Hurricane Katrina has transformed the legendary New Orleans cemeteries, known as “cities of the dead,” into a brown landscape of muck and stench. But fears that the cemeteries have been destroyed are allayed. At least in New Orleans proper, concerns that floodwaters would send large numbers of coffins and corpses floating away from their crypts were largely unfounded (Cain Burdeau, Associated Press, September 17, 2005).
At this time in the aftermath of Hurricane Katrina, more information is becoming available regarding the fate of the Metairie and other landmark cemeteries located in the flood area. At one historic above-ground cemetery in the Garden District known as Lafayette No. 1, uprooted magnolia trees destroyed part of a 200-year-old wall believed to contain human remains. This is across the street from the home which once belonged to Anne Rice. In Placquemines Parish, south of New Orleans, coffins, crypts, and remains have been strewn about. Coffins have found their way into trees and living rooms, while remains have “taken a walk.” The fifteen cemeteries of the parish were ripped up by the hurricane, which floated coffins from the above-ground crypts favored because of the high water table and lack of real soil. In some cases 3,000-pound crypts were flung from one bank to the Mississippi to the other by the high winds. (source: Yahoo News)
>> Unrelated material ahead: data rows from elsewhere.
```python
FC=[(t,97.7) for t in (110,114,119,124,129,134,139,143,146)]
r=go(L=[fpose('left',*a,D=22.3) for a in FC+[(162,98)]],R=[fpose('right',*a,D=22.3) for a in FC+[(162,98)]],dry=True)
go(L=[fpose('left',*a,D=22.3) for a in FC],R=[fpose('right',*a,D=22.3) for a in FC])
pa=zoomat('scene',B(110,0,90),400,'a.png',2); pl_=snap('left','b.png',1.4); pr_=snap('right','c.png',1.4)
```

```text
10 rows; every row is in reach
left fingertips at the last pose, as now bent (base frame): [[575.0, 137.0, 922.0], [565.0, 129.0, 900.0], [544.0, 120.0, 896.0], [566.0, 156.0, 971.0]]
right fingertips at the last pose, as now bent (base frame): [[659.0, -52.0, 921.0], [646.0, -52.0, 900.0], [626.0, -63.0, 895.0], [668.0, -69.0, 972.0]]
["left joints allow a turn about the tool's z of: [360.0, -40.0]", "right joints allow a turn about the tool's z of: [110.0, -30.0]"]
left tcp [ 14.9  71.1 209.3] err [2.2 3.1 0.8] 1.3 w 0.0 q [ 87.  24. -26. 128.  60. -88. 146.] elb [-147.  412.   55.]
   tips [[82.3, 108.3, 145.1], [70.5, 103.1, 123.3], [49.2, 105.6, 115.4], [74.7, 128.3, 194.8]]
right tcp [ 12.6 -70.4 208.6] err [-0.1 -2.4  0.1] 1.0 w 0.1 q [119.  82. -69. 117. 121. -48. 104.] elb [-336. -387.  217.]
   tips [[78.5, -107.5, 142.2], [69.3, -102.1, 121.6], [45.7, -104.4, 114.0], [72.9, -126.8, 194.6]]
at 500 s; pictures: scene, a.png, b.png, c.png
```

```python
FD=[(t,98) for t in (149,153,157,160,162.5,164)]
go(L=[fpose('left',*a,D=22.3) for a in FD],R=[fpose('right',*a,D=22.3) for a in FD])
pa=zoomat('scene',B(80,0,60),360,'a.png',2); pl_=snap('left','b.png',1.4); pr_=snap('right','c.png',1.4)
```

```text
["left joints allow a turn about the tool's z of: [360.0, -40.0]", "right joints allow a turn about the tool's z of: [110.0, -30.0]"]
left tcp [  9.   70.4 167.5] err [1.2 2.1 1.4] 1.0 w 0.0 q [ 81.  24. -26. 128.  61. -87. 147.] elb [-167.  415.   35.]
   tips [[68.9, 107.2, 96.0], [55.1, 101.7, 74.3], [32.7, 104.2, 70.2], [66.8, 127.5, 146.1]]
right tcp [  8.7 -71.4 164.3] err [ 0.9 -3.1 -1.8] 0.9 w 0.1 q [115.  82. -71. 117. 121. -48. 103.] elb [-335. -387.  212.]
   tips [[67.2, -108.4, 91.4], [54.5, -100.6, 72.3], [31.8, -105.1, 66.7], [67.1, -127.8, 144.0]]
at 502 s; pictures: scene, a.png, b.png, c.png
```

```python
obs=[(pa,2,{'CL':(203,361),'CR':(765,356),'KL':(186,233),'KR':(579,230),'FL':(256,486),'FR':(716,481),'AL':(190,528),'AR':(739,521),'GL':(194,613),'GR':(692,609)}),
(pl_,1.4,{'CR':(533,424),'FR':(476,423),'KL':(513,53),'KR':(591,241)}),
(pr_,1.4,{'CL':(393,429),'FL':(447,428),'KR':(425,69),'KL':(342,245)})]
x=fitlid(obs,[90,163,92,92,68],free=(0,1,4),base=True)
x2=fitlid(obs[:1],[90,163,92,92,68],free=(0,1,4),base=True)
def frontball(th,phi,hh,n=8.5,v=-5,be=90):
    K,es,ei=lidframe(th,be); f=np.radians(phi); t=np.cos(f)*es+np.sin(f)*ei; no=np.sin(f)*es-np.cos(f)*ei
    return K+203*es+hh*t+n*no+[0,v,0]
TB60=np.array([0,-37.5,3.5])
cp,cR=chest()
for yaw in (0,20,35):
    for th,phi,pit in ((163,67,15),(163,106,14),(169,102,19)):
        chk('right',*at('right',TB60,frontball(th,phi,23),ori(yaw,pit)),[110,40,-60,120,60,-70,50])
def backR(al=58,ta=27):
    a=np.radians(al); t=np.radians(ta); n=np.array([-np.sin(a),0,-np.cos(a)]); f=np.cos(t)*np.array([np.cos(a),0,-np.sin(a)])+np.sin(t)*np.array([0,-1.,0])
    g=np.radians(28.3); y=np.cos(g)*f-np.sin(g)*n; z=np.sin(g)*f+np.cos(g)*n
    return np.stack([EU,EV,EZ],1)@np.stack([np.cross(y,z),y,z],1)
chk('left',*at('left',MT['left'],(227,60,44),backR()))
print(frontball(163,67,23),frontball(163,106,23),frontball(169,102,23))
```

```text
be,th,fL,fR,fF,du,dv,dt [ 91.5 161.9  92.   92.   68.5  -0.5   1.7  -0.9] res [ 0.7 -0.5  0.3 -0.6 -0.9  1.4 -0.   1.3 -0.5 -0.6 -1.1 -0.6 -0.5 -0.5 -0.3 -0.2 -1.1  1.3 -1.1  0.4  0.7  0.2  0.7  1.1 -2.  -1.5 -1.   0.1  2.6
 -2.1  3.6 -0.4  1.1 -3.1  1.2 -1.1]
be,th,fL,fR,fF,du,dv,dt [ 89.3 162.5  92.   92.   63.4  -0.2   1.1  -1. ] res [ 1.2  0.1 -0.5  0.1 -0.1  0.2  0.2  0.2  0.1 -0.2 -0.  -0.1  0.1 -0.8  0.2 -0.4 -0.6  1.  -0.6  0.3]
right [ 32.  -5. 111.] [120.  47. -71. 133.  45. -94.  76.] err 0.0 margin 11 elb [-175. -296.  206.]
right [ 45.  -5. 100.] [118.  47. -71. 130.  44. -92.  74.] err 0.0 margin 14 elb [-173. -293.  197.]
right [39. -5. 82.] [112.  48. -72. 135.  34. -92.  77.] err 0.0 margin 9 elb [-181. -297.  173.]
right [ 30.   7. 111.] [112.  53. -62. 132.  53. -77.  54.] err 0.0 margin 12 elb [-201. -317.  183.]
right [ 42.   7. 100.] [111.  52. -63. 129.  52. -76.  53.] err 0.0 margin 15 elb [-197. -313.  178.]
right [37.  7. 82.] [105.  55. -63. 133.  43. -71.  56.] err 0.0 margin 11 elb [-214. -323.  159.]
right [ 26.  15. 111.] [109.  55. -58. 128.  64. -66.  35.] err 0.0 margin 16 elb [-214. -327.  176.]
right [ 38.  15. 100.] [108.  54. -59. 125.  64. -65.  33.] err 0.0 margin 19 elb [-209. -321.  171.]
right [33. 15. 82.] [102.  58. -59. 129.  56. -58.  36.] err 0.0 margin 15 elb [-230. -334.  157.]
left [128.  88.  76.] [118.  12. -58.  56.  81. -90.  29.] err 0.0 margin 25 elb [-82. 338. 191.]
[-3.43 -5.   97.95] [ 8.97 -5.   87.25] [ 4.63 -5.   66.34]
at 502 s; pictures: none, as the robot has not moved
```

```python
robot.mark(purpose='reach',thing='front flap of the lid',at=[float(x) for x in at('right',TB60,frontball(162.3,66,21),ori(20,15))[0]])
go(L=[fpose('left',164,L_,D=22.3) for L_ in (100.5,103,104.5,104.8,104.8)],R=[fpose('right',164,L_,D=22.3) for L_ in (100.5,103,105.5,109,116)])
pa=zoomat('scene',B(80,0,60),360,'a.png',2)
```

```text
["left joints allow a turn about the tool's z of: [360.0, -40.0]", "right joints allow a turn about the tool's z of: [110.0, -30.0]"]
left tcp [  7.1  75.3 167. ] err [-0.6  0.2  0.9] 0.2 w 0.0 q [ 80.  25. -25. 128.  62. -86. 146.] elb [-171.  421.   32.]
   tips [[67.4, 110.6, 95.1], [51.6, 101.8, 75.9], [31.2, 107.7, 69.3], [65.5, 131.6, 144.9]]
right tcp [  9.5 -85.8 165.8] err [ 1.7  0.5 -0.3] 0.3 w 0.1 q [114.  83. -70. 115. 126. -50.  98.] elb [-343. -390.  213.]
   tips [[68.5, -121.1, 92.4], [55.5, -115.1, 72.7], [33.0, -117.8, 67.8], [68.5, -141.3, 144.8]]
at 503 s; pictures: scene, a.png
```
New Orleans cemeteries are unique. Although they are similar to those in Paris and Mexico City, they differ in one important respect. While the structures in other cemeteries are usually memorials with remains interred in crypts below ground, the above-ground tombs and wall vaults in New Orleans cemeteries are actual resting places of remains. As bodies decay along with their lime-and-shell mortared dwellings, the rubble becomes mixed with bone fragments, sea shells, and teeth. Possibly this is one reason New Orleans cemeteries are referred to as “cities of the dead.” Cemeteries here are also plentiful, steeped in history and lore. This makes them great tourist attractions.
Learn more about New Orleans cemeteries and burial practices at ExperienceNewOrleans.com.
The images on this page were made in 1999 at the Metairie Cemetery. They were taken on Kodak high-contrast Tech-Pan 35 mm film with an SLR. Angels in New Orleans possess a tremendous character, and closely resemble in style those in Pere Lechaise, the famous garden cemetery in Paris. For the most part, the statuary here is uniquely carved, and each has a story. “Lost at Sea” is a larger-than-life-sized pair of marble angels atop a mausoleum, being commissioned by a New Orleans businessman who lost his wife and daughter at sea in the late 1800s. “Forlorn Guardian” is a name I gave to the angel near the main entrance.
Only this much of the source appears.